Upgrading to a mo' fly ride
The old girl went down on me yesterday; I was harvesting corn near my house when all of a sudden the corn head and separator stopped. I pulled out of the rows, stopped the combine, and got out to check what was going on. My first sign that something was not good was a rattling sound coming from near the engine. The sound of a bearing that had gone out on the PTO transmission coming from the engine. The second was a steady dripping of oil coming from said PTO transmission. Not good.
As luck would have it, I had been in talks with the local dealer about trading combines anyway. They were able to locate a couple of machines, one in Mt Ayr, the other in Nevada, that might be suitable. So, Dad and I took a roadtrip to Nevada yesterday to look at this 2188.
Now, for those of you not familiar with Case IH combines, here's some basic info: A 1460 is like a Chevrolet Monte Carlo from the mid-80's - pretty neat stuff at the time, and while it will get you from point A to point B today, it is getting old and prone to break downs. A 2188 is like a mid 1990's Chevrolet Impala- Not the shinest, but still pretty decent, and light years ahead of the 1980's technology.
Except a 1995 Chevrolet Impala doesn't cost more than a 2006 Mercedes E class, as this 1995 Case IH 2188 does. The 2006 combines cost as much as a Lamborghini. I kid you not.
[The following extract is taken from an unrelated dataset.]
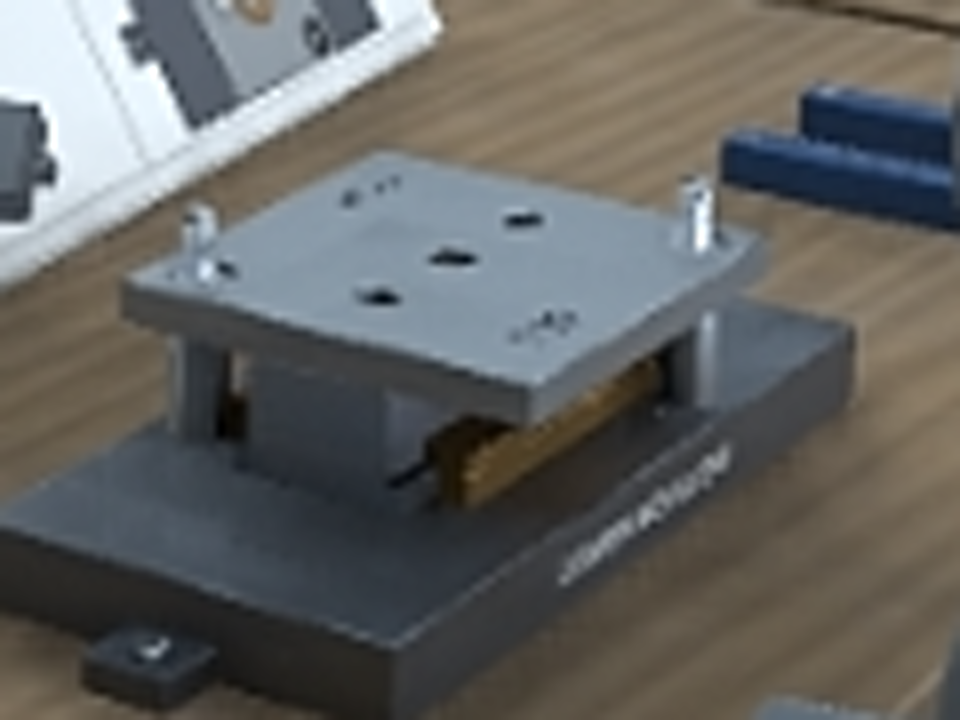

So, with having the 1460 repaired at the dealer, I'll trade it in, along with a subsoiler tillage tool, and some cash for this 2188. And payments for the next five years. It is a bigger combine, so I should be able to get through my crop faster, disregarding any breakdowns (which should be fewer, I hope). I should be able to combine corn at 5.5-6 mph instead of 3-3.5 mph as I do now. In layman's terms, that's like going from 55 to 90 on the interstate.
I should get the machine on Thursday - on which day it is supposed to rain, and can't harvest. Hmmm.